Clary swallowed hard, wondering exactly what it was she had gotten herself into. “I’m ready.”

The doors swung wide, and they filed through. Inside was a large, windowless room with walls of smooth white marble. They were featureless save for hooks on which hung silvery instruments of dissection: shining scalpels, things that looked like hammers, bone saws, and rib spreaders. And beside them on shelves were even more peculiar instruments: massive corkscrew-like tools, sheets of sandpapery material, and jars of multicolored liquid, including a greenish one labeled “Acid” that actually seemed to be steaming.

The center of the room featured a row of high marble tables. Most were bare. Three were occupied, and on two of those three, all Clary could see was a human shape concealed by a white sheet. On the third table lay a body, the sheet pulled down to just below the rib cage. Naked from the waist up, the body was clearly male, and just as clearly a Shadowhunter. The corpse-pale skin was inked all over with Marks. The dead man’s eyes had been bound with white silk, as per Shadowhunter custom.

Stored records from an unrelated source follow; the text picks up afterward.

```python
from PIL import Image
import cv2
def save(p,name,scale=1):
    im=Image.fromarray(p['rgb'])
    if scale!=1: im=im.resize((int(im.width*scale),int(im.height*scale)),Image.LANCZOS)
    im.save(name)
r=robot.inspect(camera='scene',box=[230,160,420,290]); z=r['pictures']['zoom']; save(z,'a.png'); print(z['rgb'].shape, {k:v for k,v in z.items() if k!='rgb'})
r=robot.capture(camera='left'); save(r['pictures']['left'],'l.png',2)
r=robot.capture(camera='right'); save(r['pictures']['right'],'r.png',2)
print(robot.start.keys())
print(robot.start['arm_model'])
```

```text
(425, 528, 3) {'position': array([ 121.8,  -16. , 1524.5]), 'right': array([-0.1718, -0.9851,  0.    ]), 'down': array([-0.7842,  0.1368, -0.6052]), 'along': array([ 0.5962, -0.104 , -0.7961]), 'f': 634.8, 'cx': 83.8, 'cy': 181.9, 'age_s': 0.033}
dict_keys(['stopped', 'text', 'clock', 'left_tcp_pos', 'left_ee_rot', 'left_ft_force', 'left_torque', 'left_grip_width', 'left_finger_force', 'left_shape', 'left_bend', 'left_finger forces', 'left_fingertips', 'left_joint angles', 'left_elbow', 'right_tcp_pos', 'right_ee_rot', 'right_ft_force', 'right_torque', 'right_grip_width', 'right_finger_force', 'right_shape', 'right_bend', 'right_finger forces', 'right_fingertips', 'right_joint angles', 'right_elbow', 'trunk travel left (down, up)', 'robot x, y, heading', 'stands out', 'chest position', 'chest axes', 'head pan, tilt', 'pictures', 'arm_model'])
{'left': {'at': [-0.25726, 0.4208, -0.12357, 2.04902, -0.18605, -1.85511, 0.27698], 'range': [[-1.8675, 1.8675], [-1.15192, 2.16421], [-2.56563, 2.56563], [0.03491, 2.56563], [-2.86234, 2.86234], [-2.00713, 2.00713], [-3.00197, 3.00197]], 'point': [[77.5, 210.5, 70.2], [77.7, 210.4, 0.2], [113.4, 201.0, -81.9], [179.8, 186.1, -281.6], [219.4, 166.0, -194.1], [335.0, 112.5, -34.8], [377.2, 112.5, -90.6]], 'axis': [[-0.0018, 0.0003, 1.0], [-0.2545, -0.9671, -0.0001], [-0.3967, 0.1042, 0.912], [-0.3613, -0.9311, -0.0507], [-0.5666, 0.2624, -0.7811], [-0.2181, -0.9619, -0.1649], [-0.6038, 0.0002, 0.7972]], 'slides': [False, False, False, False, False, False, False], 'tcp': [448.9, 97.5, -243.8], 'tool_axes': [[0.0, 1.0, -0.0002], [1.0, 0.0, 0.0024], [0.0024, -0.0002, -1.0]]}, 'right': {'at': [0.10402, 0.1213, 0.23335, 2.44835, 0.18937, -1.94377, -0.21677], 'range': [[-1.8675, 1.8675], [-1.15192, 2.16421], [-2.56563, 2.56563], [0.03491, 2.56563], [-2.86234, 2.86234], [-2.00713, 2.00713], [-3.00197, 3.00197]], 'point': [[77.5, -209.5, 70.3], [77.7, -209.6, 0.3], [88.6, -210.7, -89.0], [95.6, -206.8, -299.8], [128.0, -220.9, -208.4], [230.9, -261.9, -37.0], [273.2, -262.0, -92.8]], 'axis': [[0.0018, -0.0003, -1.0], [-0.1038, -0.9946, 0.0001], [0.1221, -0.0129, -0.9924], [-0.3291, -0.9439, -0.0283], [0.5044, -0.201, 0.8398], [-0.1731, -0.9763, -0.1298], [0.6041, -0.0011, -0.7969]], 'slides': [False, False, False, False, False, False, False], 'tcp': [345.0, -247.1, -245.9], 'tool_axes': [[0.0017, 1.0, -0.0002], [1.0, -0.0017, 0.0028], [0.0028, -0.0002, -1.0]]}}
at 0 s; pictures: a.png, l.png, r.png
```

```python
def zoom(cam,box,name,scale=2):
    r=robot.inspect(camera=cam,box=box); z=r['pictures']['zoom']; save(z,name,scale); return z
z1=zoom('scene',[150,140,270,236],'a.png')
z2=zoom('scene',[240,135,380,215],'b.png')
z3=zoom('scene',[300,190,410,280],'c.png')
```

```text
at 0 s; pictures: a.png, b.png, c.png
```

Clary swallowed back her rising nausea and moved to stand beside the corpse. Luke came with her, his hand protectively on her shoulder; Maryse stood opposite them, watching everything with her curious blue eyes, the same color as Alec’s.



Clary drew her stele from her pocket. She could feel the chill of the marble through her shirt as she leaned over the dead man. This close, she could see details—that his hair had been reddish brown, and that his throat had been torn clean through in strips, as if by a massive claw.

Brother Zachariah reached out and removed the silk binding from the dead man’s eyes.

Beneath it, they were closed. You may begin.

Clary took a deep breath and set the tip of the stele to the skin of the dead Shadowhunter’s arm. The rune she had visualized before, in the entryway of the Institute, came back to her as clearly as the letters of her own name. She began to draw.

The black Mark lines spiraled out from the tip of her stele, much as they always did—but her hand felt heavy, the stele itself dragging slightly, as if she were writing in mud rather than on skin. It was as if the implement were confused, skittering over the surface of the dead skin, seeking the living spirit of the Shadowhunter that was no longer there. Clary’s stomach churned as she drew, and by the time she was done and had retracted her stele, she was sweating and nauseated.

For a long moment nothing happened. Then, with a terrible suddenness, the dead Shadowhunter’s eyes flicked open. They were blue, the whites flecked red with blood.

Maryse let out a long gasp. It was clear she hadn’t really believed the rune would work.